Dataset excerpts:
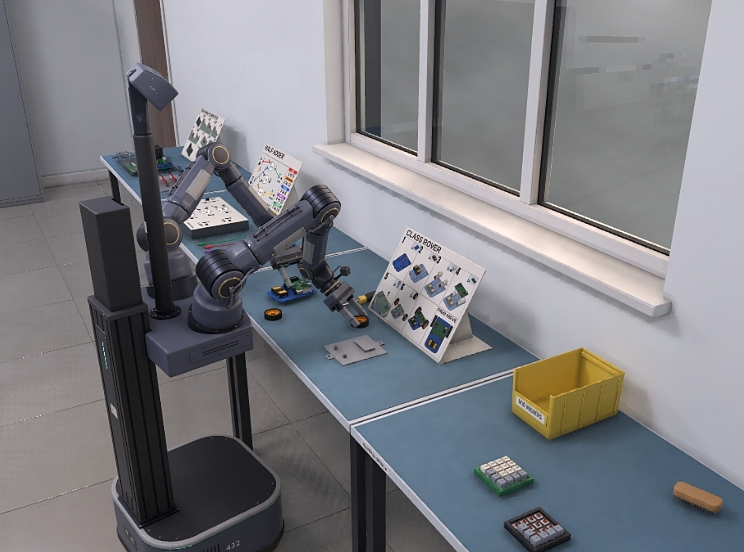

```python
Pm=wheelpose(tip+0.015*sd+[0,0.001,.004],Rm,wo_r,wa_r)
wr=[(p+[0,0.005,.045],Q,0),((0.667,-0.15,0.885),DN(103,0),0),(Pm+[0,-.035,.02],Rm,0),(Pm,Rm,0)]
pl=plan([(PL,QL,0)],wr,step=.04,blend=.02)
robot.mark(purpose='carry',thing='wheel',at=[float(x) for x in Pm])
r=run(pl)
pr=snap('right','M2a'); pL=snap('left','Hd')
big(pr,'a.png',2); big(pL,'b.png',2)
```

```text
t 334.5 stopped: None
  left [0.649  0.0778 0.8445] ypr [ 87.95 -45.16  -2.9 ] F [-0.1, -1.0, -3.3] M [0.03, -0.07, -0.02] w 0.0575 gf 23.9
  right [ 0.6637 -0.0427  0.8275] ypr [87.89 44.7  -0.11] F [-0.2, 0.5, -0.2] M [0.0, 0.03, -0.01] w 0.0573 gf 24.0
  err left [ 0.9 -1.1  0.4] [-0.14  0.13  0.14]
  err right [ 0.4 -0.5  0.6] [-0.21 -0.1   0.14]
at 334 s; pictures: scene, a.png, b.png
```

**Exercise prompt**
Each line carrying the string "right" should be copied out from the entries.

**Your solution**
pr=snap('right','M2a'); pL=snap('left','Hd')
  right [ 0.6637 -0.0427  0.8275] ypr [87.89 44.7  -0.11] F [-0.2, 0.5, -0.2] M [0.0, 0.03, -0.01] w 0.0573 gf 24.0
  err right [ 0.4 -0.5  0.6] [-0.21 -0.1   0.14]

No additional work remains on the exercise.